Sweat poured down Soldier #1’s face as he turned to answer his companion. “I’ve been to the Redwood Forests once, up North by Monterey Bay. I was driving cross country with my family that summer. I must’ve been six- maybe seven. I hadn’t thought about them till now. How beautiful they were, tall and sturdy. And with the sunset behind them. Just like you said, melting or burning.”
Overhead, the airplane bellowed, coming closer and closer to its target with each passing second. Its wings shadowed the moon like a winter eclipse.
Soldier #2 moved his M-16 to the left, accidentally caressing the dark thigh of his fellow combatant. “It’s getting closer,” he stated, his voice lost in the howl of the plane’s engine.
Gasping with adrenaline and fright, Soldier #1 recollected to himself, “Beautiful and strong at the same time.” Soldier #1 moved closer to his comrade, the plane now whirling its propellers so loudly that his helmet was pushed over his nose, allowing only his lips to feel the biting mid-eastern air. “Like the forests,” he said, his breath now gasping in synch with the engine’s moans. “Like the melting coast ”
The M-16 that was caressing Soldier #1’s leg now crept further up his thigh as Soldier #2 pushed closer in response to the roaring. “The color of the red dunes in this desert, like blood in quicksand like death,” he whispered close to Soldier #1’s lips, leaning in to kiss him as the plane dropped its first line of bombs. Flames exploded in the arid night air, their embers burning the crisp desert sands.
Soldier #2 howled as the two soldiers tumbled in the dunes, sweat and dust sticking to their bodies. “We’re dying!” he wept, his M-16 shining amidst the camouflage of his accomplice.

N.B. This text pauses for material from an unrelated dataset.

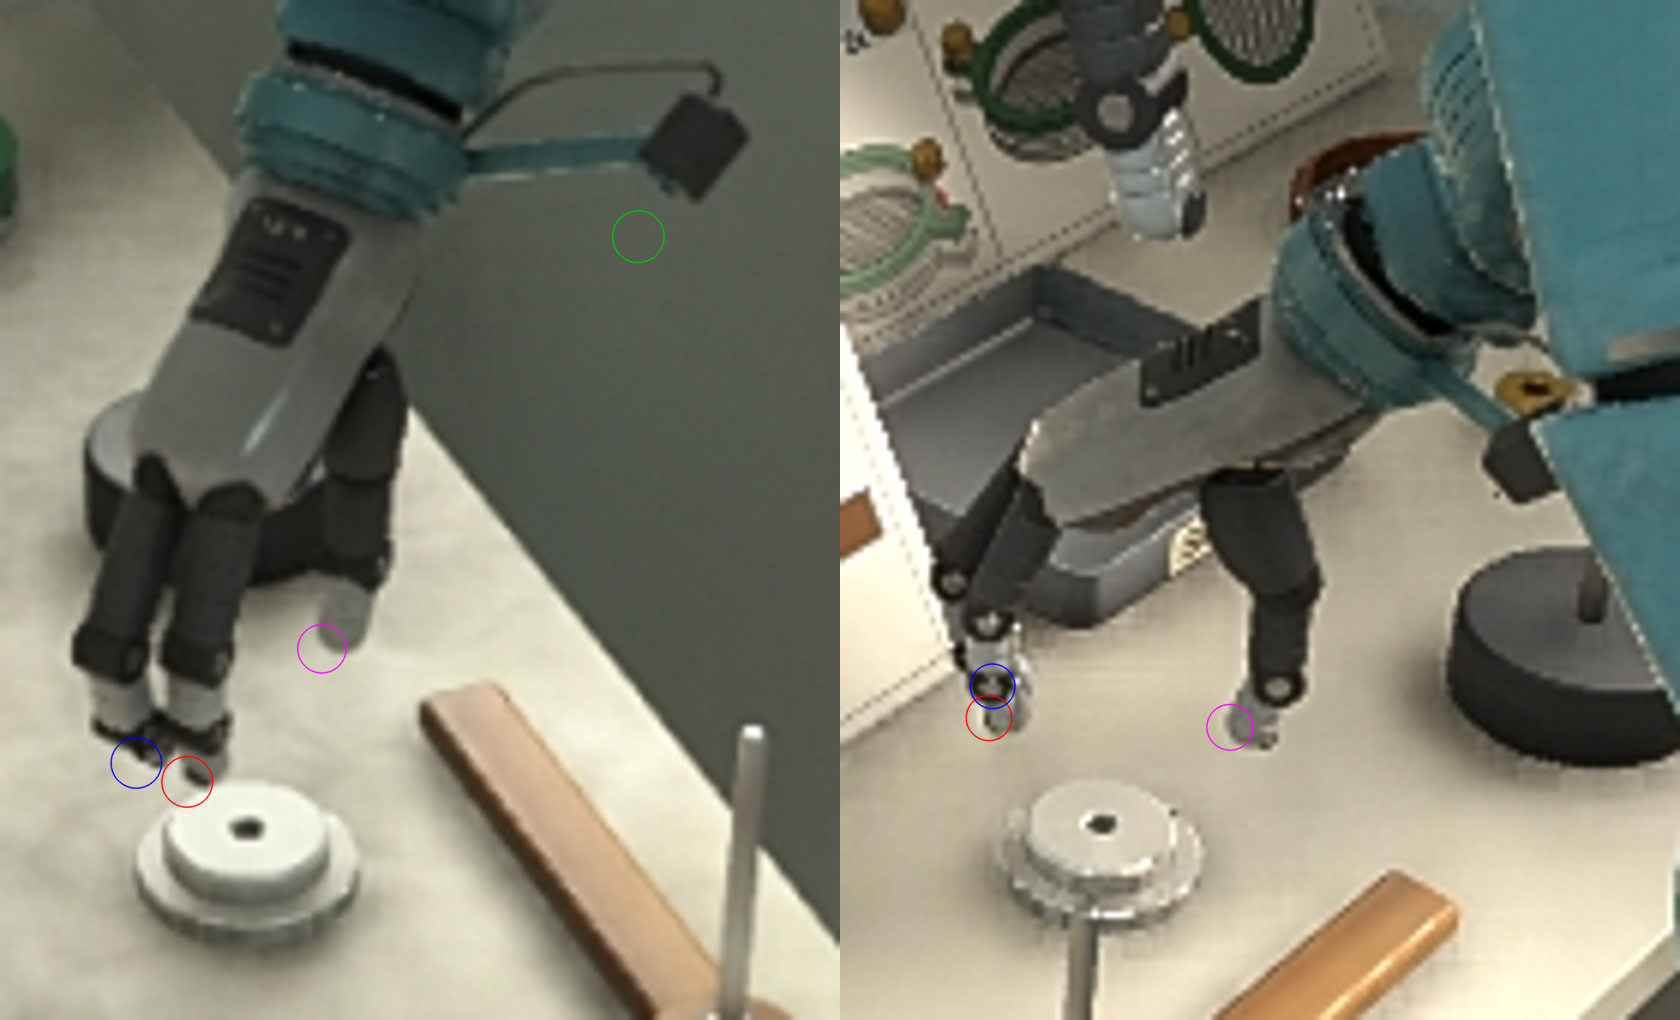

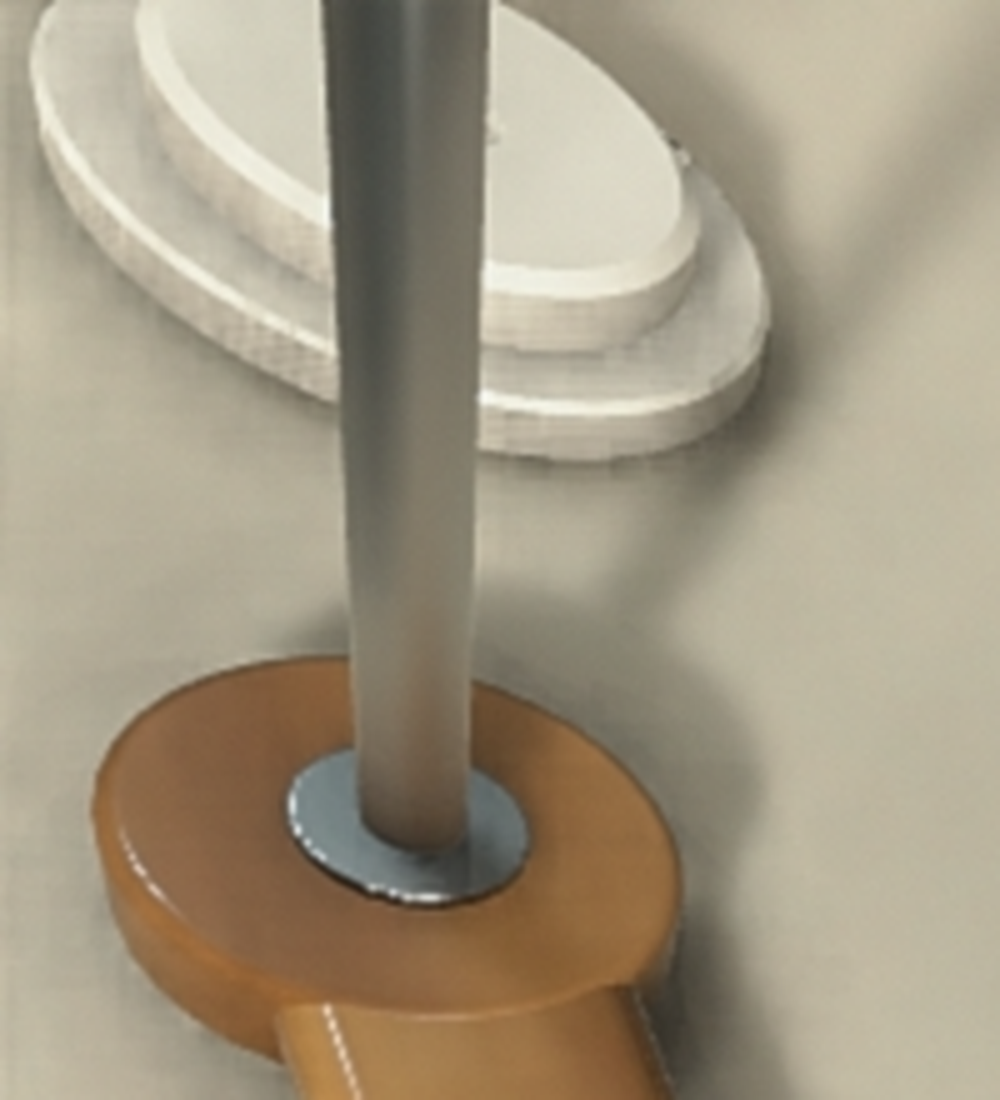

“I’m burning!” Soldier #1 panted in between breaths of hot crimson and liquid metal.
From above, emerging from the blinding stars and blazing expanse came a clear, strong voice as the bombing stopped. A beautiful herald of the sky.
“We are the United States Army,” it said. “We are giving you one last chance to surrender. Send your flare into the air if you intend to do as we suggest.” The voice was free and crisp despite the plane’s wail.
“I would rather have a Heart,” Soldier #1 decided, shaking the sand off of his body and looking at his comrade.
Soldier #2 moved quickly, removing his flare from his backpack and releasing it into the sky with fervor. Its red, white and blue sparks punctured the night sky to illuminate the plane’s sturdy wings and metallic exterior.
“We thought all of our own had evacuated these parts. It’s your lucky day, Soldier,” The messengers called from the sky. “We have room for one.”
Looking up at the magnificent plane, its engine roared overhead as the steel sheen shined moonlight in his eyes, Soldier #2 picked up his M-16 and pointed it at his companion’s heart.
“There is no place for faggots here,” he said, pulling the trigger as Soldier #1 lifted his helmet above his eyes, his body falling into the sand below, vanishing with the ginger winds.
Soldier #2 smiled. “I’m coming!” he yelled, sending his last flare into the night sky.
“The presence in the military environment of persons who engage in homosexual conduct, or who by their statements demonstrate a propensity to engage in homosexual conduct, seriously impair the accomplishment of the military mission.”